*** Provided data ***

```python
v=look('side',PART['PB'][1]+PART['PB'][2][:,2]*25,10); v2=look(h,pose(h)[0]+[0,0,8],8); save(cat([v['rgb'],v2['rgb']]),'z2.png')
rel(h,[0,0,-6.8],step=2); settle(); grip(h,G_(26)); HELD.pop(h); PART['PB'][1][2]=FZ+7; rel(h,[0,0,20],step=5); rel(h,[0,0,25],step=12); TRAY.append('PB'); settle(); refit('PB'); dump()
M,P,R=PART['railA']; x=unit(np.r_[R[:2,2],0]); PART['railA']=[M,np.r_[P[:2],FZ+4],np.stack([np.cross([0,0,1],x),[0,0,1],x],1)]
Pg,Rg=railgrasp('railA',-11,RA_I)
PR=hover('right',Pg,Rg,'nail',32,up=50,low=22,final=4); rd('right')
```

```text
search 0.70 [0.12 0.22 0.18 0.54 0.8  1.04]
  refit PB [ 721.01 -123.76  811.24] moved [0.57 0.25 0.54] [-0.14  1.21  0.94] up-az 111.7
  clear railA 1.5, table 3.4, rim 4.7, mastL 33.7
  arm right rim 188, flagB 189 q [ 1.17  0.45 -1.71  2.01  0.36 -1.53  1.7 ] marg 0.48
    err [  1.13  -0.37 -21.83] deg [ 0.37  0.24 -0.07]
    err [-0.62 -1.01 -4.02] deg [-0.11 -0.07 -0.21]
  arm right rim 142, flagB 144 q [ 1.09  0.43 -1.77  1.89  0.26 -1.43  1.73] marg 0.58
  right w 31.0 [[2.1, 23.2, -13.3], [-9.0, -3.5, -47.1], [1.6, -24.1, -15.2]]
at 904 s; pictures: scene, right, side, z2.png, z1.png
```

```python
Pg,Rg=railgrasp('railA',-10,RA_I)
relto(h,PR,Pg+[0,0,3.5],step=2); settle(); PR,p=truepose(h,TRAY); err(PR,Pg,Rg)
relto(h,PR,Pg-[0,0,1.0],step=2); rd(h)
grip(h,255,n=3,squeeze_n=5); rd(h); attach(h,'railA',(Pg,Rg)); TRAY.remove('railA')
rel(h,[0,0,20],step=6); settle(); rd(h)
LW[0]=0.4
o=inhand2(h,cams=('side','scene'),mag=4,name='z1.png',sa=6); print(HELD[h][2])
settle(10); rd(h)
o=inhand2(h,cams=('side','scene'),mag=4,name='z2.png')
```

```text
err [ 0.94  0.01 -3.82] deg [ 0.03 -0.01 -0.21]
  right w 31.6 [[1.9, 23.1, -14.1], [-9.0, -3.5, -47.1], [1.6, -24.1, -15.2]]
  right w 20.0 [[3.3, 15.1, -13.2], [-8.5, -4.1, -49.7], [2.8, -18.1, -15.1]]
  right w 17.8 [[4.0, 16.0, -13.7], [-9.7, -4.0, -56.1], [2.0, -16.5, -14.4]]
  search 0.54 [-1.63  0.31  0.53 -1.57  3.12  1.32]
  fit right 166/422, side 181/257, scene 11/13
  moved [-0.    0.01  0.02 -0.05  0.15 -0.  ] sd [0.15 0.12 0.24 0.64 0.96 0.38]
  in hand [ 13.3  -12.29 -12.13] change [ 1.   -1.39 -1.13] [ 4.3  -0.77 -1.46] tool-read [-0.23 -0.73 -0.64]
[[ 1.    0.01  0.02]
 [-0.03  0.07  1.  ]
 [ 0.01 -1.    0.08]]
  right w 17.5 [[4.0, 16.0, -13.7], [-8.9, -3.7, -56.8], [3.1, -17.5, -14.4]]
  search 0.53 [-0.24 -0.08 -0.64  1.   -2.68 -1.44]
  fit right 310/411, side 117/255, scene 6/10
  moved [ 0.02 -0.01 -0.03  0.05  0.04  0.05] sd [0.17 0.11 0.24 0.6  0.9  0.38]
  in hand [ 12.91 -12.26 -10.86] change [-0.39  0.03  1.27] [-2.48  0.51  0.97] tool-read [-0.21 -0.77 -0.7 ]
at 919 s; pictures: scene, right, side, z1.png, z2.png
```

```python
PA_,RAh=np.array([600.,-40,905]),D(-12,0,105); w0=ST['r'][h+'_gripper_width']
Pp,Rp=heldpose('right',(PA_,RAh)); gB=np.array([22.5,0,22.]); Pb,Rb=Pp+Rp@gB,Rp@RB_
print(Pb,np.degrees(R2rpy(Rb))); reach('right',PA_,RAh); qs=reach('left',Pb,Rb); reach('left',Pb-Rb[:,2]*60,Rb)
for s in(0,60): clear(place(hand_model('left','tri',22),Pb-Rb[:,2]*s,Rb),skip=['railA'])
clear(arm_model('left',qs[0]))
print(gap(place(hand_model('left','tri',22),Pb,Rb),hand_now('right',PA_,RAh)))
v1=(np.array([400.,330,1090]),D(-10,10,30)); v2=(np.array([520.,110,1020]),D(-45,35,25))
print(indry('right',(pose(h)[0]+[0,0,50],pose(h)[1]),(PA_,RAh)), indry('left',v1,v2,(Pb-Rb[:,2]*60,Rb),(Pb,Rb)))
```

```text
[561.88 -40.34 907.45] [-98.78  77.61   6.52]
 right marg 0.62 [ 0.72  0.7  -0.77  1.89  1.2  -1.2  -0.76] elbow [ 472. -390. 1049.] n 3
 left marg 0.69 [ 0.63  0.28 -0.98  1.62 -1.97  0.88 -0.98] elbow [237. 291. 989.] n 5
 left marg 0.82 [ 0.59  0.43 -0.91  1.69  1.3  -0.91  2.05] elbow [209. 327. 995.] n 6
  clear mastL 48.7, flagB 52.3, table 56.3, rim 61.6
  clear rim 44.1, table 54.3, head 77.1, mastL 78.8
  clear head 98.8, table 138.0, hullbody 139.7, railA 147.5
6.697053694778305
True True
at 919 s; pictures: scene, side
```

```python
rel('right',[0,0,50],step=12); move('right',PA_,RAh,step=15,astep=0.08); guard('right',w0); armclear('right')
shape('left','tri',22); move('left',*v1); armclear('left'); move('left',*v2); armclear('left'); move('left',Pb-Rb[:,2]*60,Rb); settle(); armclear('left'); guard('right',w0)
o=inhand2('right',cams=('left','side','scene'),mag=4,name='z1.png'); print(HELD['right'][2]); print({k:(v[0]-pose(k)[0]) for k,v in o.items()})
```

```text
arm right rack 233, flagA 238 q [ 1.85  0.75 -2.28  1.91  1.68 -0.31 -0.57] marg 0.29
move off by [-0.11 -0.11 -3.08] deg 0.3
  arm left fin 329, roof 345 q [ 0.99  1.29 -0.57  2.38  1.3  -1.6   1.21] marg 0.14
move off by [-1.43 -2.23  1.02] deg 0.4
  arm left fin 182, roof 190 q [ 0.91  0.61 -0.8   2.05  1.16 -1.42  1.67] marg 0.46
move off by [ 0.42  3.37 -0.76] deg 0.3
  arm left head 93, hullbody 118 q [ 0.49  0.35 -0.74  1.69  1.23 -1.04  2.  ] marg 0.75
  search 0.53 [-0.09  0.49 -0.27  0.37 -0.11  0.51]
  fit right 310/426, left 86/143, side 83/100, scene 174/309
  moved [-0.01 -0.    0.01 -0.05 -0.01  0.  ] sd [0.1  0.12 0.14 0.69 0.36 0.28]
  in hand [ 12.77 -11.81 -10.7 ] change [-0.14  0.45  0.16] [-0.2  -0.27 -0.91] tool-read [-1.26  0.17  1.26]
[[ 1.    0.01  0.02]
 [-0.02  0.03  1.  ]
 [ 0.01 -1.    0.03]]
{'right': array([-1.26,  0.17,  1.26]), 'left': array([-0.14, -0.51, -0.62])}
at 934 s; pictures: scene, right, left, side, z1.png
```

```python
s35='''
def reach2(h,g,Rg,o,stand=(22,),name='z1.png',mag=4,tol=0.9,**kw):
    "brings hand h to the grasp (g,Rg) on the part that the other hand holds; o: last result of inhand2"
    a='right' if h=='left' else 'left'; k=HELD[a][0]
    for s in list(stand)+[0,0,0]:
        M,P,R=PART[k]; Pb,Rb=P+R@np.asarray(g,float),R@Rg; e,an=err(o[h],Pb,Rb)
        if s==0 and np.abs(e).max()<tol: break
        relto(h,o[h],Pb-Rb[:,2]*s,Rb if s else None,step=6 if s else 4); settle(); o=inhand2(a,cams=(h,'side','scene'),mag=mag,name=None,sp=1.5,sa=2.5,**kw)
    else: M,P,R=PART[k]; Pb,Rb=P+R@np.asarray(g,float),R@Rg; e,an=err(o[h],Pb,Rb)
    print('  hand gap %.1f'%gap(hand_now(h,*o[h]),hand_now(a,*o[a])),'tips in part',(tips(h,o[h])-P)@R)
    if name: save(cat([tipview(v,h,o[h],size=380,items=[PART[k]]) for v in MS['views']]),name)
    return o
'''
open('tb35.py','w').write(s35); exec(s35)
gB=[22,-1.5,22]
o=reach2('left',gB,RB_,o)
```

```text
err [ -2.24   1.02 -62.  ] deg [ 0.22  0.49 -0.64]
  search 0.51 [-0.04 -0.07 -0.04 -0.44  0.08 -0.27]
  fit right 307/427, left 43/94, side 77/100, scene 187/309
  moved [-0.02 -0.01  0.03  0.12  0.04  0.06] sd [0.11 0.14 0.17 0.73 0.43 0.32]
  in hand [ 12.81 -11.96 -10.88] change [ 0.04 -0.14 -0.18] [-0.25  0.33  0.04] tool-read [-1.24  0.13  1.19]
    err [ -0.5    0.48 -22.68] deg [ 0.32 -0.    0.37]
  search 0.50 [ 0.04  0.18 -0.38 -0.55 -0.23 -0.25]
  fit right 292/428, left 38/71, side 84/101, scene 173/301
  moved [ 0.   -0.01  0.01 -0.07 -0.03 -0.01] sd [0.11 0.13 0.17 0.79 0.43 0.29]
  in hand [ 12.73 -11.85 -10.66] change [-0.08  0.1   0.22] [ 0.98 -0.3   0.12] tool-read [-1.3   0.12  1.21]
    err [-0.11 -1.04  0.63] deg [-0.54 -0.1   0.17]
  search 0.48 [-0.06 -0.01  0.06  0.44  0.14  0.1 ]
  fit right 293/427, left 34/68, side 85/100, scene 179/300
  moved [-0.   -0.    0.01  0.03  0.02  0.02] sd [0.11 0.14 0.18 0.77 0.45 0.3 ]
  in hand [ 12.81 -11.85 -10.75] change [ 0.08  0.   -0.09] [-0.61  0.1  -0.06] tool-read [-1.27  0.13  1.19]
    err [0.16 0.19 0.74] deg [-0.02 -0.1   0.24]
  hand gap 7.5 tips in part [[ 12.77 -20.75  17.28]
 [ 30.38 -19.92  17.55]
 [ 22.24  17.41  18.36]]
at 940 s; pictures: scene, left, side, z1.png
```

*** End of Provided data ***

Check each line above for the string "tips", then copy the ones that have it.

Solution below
    print('  hand gap %.1f'%gap(hand_now(h,*o[h]),hand_now(a,*o[a])),'tips in part',(tips(h,o[h])-P)@R)
  hand gap 7.5 tips in part [[ 12.77 -20.75  17.28]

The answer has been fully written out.